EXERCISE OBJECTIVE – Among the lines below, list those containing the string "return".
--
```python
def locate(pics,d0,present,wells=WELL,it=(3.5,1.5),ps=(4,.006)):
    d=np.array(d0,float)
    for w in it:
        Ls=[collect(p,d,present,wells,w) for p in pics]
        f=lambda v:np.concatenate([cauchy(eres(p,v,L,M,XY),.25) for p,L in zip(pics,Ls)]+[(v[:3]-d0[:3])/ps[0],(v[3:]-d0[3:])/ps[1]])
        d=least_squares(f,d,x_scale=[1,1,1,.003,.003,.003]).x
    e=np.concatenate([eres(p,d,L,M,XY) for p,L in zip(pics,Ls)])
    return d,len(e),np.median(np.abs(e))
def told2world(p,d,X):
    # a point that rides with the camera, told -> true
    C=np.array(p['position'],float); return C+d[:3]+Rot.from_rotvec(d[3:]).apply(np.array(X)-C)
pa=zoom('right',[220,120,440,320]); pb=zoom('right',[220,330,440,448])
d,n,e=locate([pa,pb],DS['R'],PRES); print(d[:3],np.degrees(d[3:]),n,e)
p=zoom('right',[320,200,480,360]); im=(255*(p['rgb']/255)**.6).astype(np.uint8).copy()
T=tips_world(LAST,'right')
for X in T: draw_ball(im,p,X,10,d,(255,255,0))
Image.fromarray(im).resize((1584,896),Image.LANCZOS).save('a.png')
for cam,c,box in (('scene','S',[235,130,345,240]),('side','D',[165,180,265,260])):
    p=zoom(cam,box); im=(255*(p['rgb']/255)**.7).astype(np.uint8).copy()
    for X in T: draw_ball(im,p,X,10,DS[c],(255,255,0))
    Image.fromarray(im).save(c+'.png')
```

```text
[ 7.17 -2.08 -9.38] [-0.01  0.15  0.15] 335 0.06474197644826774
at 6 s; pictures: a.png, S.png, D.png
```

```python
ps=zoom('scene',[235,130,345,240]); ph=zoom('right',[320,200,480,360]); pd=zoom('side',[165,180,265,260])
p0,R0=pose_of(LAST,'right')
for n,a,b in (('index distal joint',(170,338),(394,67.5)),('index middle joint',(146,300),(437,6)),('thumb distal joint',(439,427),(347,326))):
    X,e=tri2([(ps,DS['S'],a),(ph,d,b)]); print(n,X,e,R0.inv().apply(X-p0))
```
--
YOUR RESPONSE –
    return d,len(e),np.median(np.abs(e))
    C=np.array(p['position'],float); return C+d[:3]+Rot.from_rotvec(d[3:]).apply(np.array(X)-C)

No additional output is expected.